Why do planets orbit the way they do? I don’t know, because my interest in astronomy doesn’t extend that far, but the way they do it is in elliptical orbits as discovered by Johannes Kepler in 1605. He, evidently, had an excellent grasp on this question and looking into Kepler might give you some insight as to the answer you seek.

Esoterica: My interest in Kepler was serendipitous. In the mid eighties, I was bicycling on a dirt road through some apple orchards on a small island (Ven) in the sound between Denmark and Sweden and came across some interesting stone ruins. In the village it was explained to me that these ruins were what was left of Tycho Brahe’s personal observatory. I had no idea who he was, but there was a little library that explained this famous Dane’s historical importance in the grand scheme of things. He evidently had a lot of correspondence with this Kepler fella down in Prague. Kepler was a Jesuit priest and an astronomer who discovered that the planets ran in elliptical orbits, versus round ones. This was considered a ground breaking discovery which later made him famous and put him in the encyclopedia. But the thing that jumped off the pages at me was a small mention that Kepler’s mother was her village’s herbal physician/midwife/healer who had run afoul of church authorities and was burned at the stake as a witch.
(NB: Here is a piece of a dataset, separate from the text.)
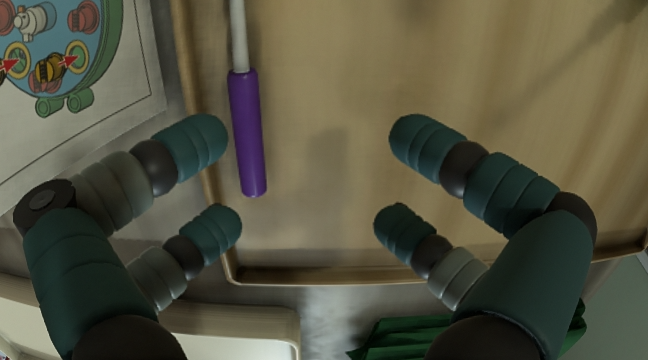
The guy must’ve really loved his science to tolerate that and become a priest anyway—I suppose the church was the only institution in which he could pursue his love for mathematics and later fund his research, as they were in control of the universities. They also had the only libraries to speak of and becoming a Jesuit would allow him access to all that. But man, that must have been tough to swallow. So, I really don’t understand much about what the guy actually did, but I can tell you a little about his mom.

It’s funny—the stuff you can run into on a bicycle that you would blow right past in a car.